Digital Pharmacist Digest - 💻 EHR education in university, GPT4 in healthcare, and more

20th April, 2023

Kevin Sam

1 min read

Hiya 👋

We’re back with another edition of the digital pharmacist digest!

Here are this week's links that are worth your time.

Thanks for reading,
Kevin

📖What I'm reading

🩺💻 Health informatics - Navigating the electronic health record in university education: helping health care professionals of the future prepare for 21st century practice

"Despite the EHR’s importance, relatively little attention is paid to how to best use this valuable resource in many healthcare professional (HCP) undergraduate curricula or postgraduate training programmes... Learning how to interpret and enter data into the EHR are essential skills, and navigating poorly developed EHRs can be a cause of work-related stress and burnout...Tomorrow’s HCPs need to know how to write in the EHR in a way that will benefit their colleagues and be medicolegally sound and will also now need to cater for a patient audience. This will also apply to hospital discharge letters, letters between specialties and comments added to test results."

🩺💻 Health informatics and 🤖 Artificial Intelligence - Microsoft Research head Peter Lee on the applications of GPT-4 in medicine and life sciences

Examples of medical use cases for GPT4 are described in the article:

  • Healthcare documentation

  • Medical diagnosis

  • Data interoperability

  • Research papers

  • Biomedical studies

💊Patient Safety - Why Hospitals Still Make Serious Medical Errors—and How They Are Trying to Reduce Them

Patient harm from health care is persistent despite decades of effort to address problems that degrade care. This article discusses the potential that improved technology use has in reducing medication errors, falls, surgical errors, and high-risk hospital-acquired infections.

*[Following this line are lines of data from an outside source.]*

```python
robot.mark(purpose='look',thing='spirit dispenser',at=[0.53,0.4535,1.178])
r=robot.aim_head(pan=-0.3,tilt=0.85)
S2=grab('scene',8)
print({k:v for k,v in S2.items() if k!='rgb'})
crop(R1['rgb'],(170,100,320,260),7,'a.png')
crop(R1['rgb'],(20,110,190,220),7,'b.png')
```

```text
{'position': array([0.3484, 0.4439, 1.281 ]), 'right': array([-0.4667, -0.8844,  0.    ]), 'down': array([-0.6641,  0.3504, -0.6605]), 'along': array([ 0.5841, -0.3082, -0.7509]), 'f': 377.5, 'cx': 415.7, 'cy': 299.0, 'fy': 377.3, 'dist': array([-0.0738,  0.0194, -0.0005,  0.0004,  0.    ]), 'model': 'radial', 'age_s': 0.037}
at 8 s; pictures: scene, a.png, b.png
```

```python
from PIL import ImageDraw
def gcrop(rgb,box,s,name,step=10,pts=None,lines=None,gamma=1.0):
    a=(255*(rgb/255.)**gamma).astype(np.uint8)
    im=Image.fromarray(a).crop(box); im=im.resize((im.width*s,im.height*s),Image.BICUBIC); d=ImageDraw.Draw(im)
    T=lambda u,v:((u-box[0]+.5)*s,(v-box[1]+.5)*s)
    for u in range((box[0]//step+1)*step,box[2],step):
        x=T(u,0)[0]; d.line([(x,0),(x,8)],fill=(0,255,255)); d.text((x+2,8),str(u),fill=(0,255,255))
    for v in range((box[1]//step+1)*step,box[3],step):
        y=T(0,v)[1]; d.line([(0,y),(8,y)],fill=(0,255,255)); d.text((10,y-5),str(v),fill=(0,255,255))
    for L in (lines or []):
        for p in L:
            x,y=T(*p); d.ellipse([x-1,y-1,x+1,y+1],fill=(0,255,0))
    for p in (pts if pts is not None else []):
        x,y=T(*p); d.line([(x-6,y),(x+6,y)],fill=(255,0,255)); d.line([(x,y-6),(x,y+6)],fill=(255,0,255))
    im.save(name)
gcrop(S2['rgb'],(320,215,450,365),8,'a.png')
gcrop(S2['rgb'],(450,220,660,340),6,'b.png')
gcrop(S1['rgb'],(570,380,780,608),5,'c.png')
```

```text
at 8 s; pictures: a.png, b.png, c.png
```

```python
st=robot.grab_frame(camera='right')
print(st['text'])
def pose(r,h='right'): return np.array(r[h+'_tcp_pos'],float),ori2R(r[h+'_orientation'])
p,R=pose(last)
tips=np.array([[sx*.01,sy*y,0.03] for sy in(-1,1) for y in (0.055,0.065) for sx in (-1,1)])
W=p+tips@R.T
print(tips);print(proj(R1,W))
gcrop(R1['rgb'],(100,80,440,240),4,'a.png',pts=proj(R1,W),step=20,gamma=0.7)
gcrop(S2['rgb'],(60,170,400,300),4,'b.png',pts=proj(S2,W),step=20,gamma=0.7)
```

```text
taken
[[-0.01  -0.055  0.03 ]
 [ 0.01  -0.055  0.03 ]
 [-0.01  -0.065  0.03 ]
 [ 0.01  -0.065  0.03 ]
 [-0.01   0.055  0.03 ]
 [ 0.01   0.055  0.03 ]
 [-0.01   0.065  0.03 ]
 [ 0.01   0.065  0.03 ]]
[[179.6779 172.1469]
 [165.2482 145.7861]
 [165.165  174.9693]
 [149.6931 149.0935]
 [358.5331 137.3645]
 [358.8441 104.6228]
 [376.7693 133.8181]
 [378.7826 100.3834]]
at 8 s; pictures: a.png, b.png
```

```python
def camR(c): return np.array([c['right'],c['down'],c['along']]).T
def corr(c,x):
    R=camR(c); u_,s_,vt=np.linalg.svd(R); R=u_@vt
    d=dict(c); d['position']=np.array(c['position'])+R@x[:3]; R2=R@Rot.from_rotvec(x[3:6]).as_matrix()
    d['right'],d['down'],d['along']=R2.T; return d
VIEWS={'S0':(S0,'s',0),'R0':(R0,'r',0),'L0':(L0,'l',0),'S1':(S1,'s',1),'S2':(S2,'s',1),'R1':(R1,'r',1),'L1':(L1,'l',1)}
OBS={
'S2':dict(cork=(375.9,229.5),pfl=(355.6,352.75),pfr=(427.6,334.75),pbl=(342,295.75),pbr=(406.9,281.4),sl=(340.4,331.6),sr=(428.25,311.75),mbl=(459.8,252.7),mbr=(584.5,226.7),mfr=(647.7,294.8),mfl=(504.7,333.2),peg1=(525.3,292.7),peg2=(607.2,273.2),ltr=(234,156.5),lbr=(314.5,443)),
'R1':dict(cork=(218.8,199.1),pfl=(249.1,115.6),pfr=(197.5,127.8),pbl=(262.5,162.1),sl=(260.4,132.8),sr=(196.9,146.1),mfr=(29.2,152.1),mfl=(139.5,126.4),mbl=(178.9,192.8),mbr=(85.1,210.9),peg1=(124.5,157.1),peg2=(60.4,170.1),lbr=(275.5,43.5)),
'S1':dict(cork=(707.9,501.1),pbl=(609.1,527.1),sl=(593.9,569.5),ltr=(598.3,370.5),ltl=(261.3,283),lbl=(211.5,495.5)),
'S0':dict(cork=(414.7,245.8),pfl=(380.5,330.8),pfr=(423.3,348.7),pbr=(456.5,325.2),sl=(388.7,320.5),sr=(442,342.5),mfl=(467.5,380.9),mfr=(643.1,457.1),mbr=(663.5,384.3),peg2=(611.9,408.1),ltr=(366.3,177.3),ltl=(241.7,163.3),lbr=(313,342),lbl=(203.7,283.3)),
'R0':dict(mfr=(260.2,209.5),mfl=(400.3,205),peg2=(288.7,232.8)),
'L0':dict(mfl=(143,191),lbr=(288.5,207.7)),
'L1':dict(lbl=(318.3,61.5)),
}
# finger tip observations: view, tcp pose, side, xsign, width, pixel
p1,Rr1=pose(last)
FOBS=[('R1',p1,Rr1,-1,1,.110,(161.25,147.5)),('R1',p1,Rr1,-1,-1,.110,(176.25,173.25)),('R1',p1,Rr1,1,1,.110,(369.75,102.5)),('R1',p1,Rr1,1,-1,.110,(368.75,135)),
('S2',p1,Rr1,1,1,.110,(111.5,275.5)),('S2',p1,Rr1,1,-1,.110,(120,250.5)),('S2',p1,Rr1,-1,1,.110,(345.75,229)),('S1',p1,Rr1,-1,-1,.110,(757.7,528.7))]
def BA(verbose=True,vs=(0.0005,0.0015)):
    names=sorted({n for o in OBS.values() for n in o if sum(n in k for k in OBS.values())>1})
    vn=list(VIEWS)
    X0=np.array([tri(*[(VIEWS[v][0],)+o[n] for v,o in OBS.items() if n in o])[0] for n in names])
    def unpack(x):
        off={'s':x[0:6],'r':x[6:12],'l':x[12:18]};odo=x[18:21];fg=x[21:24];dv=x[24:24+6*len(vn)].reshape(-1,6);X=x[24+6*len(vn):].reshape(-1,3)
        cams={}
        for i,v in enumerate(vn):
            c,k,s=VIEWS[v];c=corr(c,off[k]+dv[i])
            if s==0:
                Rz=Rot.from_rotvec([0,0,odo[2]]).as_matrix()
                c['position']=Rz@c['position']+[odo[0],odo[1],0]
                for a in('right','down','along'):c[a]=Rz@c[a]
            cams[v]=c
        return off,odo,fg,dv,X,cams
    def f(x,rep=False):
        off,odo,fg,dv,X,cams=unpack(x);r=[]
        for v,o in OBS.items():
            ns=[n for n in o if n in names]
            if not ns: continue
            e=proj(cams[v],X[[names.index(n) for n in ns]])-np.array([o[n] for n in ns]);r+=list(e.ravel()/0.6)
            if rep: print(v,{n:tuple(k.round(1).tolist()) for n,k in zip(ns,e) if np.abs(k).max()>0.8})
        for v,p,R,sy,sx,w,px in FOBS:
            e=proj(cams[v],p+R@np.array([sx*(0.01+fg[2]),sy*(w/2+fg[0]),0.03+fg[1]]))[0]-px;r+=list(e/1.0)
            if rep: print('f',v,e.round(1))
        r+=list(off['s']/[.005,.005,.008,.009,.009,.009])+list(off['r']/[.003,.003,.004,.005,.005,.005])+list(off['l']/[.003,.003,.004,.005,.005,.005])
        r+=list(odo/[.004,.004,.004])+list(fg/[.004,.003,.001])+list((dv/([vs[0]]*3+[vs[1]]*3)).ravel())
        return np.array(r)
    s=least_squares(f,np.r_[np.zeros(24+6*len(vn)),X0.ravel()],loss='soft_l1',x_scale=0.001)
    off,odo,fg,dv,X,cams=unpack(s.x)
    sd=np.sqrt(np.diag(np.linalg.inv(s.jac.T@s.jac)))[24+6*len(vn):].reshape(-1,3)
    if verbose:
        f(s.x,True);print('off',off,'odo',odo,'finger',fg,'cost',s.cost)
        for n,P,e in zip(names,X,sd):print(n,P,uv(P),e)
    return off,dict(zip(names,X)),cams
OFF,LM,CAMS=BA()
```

👨‍💻 Product management - Disruptive Technologies

We are constantly asking ourselves: “how can we use this new technology to solve problems for our customers, that we have never been able to solve before?

"I used to stress about figuring out the impact of new technologies as fast as possible because I felt the clock ticking. But now I’ve learned that it’s really not possible to truly predict the impact of disruptive technologies. We can predict a few first-order effects, but the really interesting impacts are usually second or third order effects. And I think this has never been more true than with AI."

In Benedict Evans’ latest analysis he said: “There’s an old saying that when we get a new tool, we begin by making it fit the old way of working, and then we change the way we work to fit the new tool.”